Categorize concepts, explain categorization, or generate own examples of the concept are good for students. Give examples of other Solutions, such as alcohol solutions, oxygen in air, and bromine solutions. Or ask students to find more examples themselves. Also ask them to think up other non-examples of Solutions, such as milk, smoke, and Sol. Do some children develop an intense, passionate interest in a particular category of objects or activities? A recent study of 11-month-old to 6-year-old children confirmed that they do (DeLoache, Simcock, & Macari, 2007). A striking finding was the large gender difference in categories, with an extremely intense interest in particular categories for boys as compared with girls. Categorization of boys’ intense interests focused on vehicles, trains, machines, dinosaurs, and balls; girls’ intense interests were more likely to involve dress-ups and books/reading but were not as extreme as boys’ most intense interests were.

3.      Hierarchical Categorization and Concept Maps

Categorization is important because once a concept is categorized it can take on characteristics and features from being a member of a category (Chi & Brem, 2009 in Santrock, 2011). For example, students can infer that milk is a mixture even if they have never been told that fact as long as they know that Colloid are mixture and a milk is a colloid.

Knowing that  milk is a type of colloid lets students infer that milk assumes the characteristics of colloid (that they are mixture). A concept map is a visual presentation of a concept’s connections and hierarchical organization (Santrock, 2011). Getting students to create a map of a concept’s features or characteristics can help them to learn the concept (Amadieu & others, 2009 in Santrock 2011). The concept map also might embed the concept in a super ordinate category and include examples and no examples of the concept (Ritchart, Turner, and Hadar, 2009 in Santrock 2011). The visual aspects of the concept use imagery in memories.

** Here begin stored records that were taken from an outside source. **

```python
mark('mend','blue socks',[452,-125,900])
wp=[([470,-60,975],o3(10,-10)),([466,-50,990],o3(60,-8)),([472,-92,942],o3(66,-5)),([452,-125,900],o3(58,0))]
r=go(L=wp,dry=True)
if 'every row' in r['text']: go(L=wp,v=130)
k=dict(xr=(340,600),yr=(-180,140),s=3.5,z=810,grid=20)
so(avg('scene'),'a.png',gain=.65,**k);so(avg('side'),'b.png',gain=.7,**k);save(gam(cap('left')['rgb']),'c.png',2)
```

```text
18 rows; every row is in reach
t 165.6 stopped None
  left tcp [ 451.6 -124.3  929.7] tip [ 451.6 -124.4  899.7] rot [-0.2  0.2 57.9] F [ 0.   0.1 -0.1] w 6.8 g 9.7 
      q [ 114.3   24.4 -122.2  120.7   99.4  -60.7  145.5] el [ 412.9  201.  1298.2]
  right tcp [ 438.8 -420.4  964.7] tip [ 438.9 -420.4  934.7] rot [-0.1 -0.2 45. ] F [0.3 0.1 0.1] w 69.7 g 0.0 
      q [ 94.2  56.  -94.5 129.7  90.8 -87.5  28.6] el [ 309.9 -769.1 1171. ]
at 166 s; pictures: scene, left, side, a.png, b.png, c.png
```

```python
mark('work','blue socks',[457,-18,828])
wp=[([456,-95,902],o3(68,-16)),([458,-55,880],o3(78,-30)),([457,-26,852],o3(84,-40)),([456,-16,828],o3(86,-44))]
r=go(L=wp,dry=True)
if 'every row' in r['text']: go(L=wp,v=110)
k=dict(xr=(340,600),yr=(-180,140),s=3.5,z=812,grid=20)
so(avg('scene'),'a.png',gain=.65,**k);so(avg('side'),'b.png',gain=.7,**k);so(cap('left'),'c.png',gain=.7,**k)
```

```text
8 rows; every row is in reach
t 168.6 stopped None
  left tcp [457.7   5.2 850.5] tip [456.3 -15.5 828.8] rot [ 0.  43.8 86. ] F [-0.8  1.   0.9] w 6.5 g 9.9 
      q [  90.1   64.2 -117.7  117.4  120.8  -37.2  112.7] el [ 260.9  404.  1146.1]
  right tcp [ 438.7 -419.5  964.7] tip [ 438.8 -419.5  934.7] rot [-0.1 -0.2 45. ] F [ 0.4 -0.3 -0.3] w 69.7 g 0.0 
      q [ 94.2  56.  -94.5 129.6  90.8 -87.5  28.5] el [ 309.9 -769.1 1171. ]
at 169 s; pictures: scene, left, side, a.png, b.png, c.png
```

4.      Hypothesis Testing

The objective of Hypothesis testing is to determine what a concept is and is not. Hypotheses are specific assumptions and predictions that can be tested to determine their accuracy. One way to develop a hypothesis is to come up with a rule about why some objects fall within a concept and others do not.

The example of practice hypotheses test for student are

a.       Present students with the picture of geometric forms shown in picture bellow

b.      Then silently select the concept of one of those geometric forms (such as “circle” or “green circle”)

c.        Ask them to develop hypotheses about the concept you have selected. They can zero in on your concept by asking you questions related to the geometric forms and eliminating non examples.

d.      You might also let the students take turns selecting a concept and answering questions from the other students.

e.       Work with your students on developing the most efficient strategies for identifying the correct concept.

5.      Prototype Matching

 In prototype matching, individuals decide whether an item is a member of a category by comparing it with the most typical item(s) of the category (Rosch, 1973 in Santrock 2011). The more similar the item is to the prototype, the more likely it is that the individual will say the item belongs to the category; the less similar, the more likely the person will judge that it doesn’t belong in the category.

For example, a student’s concept of a football player might include being big and muscular like an offensive lineman. But some football players, such as many field goal kickers, are not so big and muscular. However, an offensive lineman is a more prototypical example of a football player than a field goal kicker. When students consider whether someone belongs in the category “football player,” they are more likely to think of someone who looks like an offensive lineman than to think of someone who looks like a field goal kicker.